Его правдивость была дерзкой, а упрямство суровым и непреклонным... Так и кажется, что он вот-вот поймает тебя на фальшивой ноте и скажет: «Ну уж и хватил... Куда это тебя, братец, понесло?»
Бабочкина бесконечно интересно было наблюдать и не менее заманчиво показывать. Ведь у него все-все было свое — завершенно, выразительно, точно. Даже сидел он за студенческой партой широко и удобно, рядом с ним всегда оставалось свободное пространство, его невозможно было занять, оно казалось заполненным...
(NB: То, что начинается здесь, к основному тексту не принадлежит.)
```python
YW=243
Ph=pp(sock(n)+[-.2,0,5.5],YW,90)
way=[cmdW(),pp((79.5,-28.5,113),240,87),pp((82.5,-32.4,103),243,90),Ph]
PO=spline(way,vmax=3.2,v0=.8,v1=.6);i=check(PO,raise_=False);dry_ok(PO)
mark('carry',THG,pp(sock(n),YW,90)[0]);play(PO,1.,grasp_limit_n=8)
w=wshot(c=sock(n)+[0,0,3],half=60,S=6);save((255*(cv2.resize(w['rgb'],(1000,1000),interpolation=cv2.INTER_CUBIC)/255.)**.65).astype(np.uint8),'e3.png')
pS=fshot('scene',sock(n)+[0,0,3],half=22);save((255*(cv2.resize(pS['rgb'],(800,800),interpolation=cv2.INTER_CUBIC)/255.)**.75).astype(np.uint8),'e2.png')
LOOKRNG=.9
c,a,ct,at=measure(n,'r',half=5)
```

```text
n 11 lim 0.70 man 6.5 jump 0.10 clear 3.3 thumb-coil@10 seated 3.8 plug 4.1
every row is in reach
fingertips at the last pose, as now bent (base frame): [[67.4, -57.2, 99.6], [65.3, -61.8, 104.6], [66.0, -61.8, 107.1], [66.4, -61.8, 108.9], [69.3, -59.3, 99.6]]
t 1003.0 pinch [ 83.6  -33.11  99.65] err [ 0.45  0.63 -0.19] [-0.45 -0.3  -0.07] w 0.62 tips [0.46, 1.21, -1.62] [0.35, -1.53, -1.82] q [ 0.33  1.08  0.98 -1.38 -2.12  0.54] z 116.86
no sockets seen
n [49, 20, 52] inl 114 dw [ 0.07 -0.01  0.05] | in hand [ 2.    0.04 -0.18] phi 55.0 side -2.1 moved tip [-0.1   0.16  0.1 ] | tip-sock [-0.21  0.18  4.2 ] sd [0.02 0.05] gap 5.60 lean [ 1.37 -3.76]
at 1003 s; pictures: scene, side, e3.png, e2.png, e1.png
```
По коридорам он двигался словно фрегат под парусами. С ним невозможно было столкнуться даже в институтской толчее — его издали не столько узнавали, как отличали и расступались, а он, чуть приподняв голову, плыл своим курсом... Его протянутая рука опускалась откуда-то сверху и была продолжением его приязни, равнодушия или холодности. Его симпатия неизменно излучала тепло, настоящее, ощутимое. Так же как и его неприязнь веяла арктическим холодом и была, как сухая изморозь, колючей. Порой даже пугала вовсе непугливых.
— Что-о-о?! — выкрик раздавался на самой высокой ноте и производил впечатление удара бича или выстрела — это означало: произнесено что-то несусветное, какая-то пошлость.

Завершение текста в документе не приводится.